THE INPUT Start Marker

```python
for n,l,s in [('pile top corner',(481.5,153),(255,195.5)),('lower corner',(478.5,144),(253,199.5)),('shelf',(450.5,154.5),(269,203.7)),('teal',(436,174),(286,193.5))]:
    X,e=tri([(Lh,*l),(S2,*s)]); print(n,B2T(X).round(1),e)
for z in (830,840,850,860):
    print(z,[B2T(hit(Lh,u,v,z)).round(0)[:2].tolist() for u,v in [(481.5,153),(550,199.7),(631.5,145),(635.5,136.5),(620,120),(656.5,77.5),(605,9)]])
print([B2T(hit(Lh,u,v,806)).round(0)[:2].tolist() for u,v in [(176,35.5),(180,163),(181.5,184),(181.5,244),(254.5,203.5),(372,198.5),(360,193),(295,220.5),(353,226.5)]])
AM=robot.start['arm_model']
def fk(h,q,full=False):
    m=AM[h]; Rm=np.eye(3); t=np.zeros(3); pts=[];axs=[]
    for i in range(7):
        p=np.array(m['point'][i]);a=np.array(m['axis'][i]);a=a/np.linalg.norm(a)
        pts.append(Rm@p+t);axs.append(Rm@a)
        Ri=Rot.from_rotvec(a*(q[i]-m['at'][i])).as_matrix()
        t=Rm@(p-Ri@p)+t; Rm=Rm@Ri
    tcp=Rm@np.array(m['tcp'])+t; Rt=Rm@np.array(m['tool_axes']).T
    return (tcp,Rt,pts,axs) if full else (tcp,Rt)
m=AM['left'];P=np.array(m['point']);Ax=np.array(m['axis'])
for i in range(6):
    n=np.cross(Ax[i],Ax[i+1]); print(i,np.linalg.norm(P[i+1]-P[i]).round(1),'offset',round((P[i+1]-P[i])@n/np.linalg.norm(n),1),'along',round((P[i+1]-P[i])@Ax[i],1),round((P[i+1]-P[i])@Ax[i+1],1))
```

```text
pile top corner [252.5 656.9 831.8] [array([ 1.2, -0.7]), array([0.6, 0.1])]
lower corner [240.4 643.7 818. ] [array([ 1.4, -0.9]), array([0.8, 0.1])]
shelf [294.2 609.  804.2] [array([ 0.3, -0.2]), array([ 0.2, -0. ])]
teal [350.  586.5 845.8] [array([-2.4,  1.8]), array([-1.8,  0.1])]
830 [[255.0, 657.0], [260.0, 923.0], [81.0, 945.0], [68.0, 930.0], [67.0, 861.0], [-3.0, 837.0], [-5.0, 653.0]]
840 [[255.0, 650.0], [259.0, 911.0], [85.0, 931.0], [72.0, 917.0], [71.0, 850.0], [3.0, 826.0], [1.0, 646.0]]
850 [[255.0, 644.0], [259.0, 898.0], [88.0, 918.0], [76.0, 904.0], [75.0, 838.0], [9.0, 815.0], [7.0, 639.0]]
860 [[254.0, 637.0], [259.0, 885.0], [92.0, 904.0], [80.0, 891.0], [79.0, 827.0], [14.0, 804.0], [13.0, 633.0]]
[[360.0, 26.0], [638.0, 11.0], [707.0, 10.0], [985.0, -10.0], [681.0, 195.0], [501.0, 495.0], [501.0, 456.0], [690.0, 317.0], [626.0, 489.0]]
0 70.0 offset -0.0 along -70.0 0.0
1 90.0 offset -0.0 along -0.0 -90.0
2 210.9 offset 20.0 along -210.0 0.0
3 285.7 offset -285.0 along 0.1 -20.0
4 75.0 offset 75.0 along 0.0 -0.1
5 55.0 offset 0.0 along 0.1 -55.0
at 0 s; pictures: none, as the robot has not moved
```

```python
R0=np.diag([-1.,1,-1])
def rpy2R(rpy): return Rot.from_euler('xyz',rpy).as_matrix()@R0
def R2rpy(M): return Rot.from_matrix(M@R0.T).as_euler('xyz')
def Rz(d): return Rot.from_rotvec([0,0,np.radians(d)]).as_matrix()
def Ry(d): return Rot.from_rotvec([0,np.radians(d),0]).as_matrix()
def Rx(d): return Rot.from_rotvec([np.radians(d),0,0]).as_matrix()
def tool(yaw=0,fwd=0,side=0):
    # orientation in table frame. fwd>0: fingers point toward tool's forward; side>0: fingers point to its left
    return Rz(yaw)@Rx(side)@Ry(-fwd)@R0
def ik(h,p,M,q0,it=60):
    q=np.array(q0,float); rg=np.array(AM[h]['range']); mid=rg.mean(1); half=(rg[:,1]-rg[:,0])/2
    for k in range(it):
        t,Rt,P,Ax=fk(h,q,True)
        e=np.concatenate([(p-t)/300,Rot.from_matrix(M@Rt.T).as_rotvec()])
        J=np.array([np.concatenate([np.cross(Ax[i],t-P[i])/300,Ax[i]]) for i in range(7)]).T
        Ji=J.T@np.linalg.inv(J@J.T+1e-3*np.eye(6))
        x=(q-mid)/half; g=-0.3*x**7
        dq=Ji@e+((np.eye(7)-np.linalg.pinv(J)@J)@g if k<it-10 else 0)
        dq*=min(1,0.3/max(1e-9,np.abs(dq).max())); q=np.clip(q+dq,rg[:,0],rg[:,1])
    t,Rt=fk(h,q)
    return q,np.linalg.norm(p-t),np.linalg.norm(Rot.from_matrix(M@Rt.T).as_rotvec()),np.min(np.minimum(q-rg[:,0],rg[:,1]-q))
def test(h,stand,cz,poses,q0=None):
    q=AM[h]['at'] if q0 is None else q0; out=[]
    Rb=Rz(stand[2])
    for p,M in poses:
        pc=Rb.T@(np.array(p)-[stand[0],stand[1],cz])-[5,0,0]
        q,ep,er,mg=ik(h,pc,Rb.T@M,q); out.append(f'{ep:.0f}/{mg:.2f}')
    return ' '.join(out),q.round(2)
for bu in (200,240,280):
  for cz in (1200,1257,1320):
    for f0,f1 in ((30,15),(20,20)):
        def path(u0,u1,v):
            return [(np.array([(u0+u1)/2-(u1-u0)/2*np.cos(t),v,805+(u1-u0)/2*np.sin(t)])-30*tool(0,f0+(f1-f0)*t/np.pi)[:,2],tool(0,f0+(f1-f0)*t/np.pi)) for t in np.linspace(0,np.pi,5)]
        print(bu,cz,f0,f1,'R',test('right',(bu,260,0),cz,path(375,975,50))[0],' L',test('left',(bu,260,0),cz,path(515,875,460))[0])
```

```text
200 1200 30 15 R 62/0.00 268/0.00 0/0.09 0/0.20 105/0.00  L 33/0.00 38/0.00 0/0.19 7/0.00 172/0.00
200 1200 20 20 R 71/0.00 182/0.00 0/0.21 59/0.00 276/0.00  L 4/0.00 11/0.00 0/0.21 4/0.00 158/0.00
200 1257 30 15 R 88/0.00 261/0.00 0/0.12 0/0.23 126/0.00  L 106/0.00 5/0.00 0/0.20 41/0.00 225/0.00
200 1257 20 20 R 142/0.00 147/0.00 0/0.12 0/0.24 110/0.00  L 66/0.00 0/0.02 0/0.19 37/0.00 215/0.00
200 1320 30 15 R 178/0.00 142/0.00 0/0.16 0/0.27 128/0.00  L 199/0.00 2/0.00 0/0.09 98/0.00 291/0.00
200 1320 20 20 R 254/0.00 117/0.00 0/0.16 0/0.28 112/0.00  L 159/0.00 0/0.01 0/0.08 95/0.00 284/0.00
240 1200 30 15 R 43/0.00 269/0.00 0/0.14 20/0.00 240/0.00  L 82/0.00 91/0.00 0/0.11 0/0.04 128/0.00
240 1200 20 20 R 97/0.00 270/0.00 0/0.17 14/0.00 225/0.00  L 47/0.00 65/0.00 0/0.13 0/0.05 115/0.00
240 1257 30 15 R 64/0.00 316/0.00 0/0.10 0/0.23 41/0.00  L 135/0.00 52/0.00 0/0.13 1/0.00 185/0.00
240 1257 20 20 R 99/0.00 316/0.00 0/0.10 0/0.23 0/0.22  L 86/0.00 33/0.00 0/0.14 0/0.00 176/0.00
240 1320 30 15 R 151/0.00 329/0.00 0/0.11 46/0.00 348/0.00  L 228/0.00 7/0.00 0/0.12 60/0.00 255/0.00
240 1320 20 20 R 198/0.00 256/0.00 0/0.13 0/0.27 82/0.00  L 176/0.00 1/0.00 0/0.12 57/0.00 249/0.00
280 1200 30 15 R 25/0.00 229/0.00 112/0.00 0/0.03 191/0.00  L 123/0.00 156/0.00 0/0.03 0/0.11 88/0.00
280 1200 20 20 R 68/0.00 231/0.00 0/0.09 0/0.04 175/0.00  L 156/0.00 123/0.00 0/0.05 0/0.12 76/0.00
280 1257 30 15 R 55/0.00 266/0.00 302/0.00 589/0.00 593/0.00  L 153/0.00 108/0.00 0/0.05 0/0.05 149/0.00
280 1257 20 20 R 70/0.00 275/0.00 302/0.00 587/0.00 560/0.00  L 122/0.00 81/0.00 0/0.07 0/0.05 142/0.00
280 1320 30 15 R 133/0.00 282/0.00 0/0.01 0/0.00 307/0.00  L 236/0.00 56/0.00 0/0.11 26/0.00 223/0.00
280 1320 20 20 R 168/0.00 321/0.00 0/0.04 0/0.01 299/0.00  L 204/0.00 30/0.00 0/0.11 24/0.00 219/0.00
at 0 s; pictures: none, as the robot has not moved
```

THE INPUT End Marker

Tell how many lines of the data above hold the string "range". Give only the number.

5